A total of 26 clinically diagnosed adult patients, with active untreated lepromatous leprosy, with a Bacteriological Index of 4+ or more, were admitted to the hospital of the Central Leprosy Teaching and Research institute, Chengalpattu, India, between 1989 and 1991. After prescribed investigations, the patients were randomly allocated in groups of 3 to 3 treatment regimens, namely: 1, clofazimine 50 mg daily and 300 mg once in 4 weeks + dapsone 100 mg daily (AA); 2, (AA)+ofloxacin 400 mg daily (BB); and 3, (AA)+ofloxacin 800 mg daily (CC). The drugs were administered for 56 days continuously under supervision. Sequential biopsy results on day 0, 7, 14, 28 and 56 in normal mouse footpad revealed no growth by day 28 and 56 in all patients treated with CC and BB regimens, respectively. Calculation of the proportion of viable Mycobacterium leprae through analysis of median infectious dose (ID50) showed significant differences on day 7 in the percentage of kill between the ofloxacin-containing regimens and the other.
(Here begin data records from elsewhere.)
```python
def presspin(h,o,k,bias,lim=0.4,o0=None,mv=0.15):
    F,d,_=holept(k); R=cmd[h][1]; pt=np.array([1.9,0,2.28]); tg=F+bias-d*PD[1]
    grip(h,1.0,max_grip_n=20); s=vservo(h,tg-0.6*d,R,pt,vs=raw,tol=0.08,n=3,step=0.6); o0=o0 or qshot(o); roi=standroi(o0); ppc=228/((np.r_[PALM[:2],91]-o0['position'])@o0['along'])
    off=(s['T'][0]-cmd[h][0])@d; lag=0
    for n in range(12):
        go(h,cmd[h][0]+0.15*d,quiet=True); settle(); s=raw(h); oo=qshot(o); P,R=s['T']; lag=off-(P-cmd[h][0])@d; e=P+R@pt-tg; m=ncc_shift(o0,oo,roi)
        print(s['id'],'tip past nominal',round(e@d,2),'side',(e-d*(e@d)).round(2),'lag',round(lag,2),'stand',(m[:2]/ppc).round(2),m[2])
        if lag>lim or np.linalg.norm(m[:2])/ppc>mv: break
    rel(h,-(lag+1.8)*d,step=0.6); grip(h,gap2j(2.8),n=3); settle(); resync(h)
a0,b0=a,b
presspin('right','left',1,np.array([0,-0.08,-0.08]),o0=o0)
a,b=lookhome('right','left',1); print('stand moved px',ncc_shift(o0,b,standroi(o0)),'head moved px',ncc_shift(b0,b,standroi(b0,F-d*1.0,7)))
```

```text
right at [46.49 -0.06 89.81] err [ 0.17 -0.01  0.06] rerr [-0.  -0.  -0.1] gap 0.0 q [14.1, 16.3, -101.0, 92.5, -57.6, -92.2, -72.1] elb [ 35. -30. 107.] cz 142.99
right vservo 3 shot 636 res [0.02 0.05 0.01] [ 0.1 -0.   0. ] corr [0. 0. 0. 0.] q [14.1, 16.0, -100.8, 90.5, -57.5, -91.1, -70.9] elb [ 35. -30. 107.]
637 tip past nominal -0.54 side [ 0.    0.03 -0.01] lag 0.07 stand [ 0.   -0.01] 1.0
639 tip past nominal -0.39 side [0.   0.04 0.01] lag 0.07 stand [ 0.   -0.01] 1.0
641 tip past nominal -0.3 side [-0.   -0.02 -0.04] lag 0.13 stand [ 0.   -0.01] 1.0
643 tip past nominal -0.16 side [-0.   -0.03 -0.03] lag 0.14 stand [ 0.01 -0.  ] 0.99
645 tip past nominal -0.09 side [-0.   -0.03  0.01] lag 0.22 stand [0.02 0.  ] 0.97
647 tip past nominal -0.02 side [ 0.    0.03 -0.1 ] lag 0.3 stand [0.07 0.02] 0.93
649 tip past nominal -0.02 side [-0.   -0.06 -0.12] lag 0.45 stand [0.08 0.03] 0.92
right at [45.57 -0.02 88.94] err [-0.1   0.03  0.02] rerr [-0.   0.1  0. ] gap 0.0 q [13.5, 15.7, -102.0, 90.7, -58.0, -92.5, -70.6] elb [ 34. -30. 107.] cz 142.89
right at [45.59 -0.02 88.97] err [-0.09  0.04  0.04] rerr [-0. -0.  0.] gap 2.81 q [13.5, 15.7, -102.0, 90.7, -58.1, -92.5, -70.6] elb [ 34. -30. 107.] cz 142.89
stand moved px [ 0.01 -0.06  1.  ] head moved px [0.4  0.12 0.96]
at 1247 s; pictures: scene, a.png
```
Moderate to marked clinical improvement has been observed in a significantly higher proportion of patients treated with ofloxacin-containing regimens. All the 3 regimens were well tolerated. No severe complications or side-effects to the drugs were noticed with any of the regimens that required any suspension of treatment or the administration of steroids. Addition of ofloxacin to the standard WHO recommended MDT regimen for multibacillary patients may reduce the present duration of therapy. Ofloxacin may also be considered as an alternative drug in rifampicin-resistant cases or where rifampicin is contraindicated.